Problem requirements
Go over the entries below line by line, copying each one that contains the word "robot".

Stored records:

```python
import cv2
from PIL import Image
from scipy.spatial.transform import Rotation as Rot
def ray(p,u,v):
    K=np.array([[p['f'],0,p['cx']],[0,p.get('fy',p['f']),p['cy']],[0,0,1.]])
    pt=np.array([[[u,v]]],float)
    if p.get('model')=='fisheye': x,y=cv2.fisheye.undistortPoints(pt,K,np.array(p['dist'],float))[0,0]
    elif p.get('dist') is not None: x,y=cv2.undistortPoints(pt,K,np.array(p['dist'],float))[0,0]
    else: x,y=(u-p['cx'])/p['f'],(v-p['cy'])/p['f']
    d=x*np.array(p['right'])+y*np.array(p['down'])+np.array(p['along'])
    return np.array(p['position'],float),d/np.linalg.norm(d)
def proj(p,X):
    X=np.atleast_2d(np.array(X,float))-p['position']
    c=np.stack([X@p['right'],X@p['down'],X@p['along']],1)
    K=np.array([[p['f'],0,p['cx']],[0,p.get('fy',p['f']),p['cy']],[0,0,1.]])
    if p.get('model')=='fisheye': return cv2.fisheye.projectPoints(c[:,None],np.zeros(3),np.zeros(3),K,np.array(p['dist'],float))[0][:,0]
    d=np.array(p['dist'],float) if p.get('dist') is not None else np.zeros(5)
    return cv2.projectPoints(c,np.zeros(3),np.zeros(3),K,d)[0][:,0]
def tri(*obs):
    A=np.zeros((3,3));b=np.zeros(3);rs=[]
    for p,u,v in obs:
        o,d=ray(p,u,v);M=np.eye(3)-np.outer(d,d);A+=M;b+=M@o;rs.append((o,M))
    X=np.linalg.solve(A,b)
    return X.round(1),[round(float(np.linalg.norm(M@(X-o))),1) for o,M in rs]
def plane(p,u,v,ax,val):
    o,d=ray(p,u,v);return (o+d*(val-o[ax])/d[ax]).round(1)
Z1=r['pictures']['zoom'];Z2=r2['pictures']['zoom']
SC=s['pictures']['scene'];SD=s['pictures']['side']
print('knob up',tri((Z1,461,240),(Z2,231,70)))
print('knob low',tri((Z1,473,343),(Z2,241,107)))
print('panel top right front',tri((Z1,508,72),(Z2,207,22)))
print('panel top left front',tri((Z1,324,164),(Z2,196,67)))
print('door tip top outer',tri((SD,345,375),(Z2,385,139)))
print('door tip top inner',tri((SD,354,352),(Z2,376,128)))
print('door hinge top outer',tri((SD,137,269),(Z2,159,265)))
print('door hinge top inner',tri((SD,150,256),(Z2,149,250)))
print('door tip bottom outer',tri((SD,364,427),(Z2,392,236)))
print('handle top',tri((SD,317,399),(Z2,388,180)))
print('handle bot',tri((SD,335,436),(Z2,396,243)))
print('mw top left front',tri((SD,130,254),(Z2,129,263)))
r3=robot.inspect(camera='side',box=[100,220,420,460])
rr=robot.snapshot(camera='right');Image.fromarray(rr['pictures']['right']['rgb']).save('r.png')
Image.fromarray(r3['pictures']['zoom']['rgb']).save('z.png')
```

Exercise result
r3=robot.inspect(camera='side',box=[100,220,420,460])
rr=robot.snapshot(camera='right');Image.fromarray(rr['pictures']['right']['rgb']).save('r.png')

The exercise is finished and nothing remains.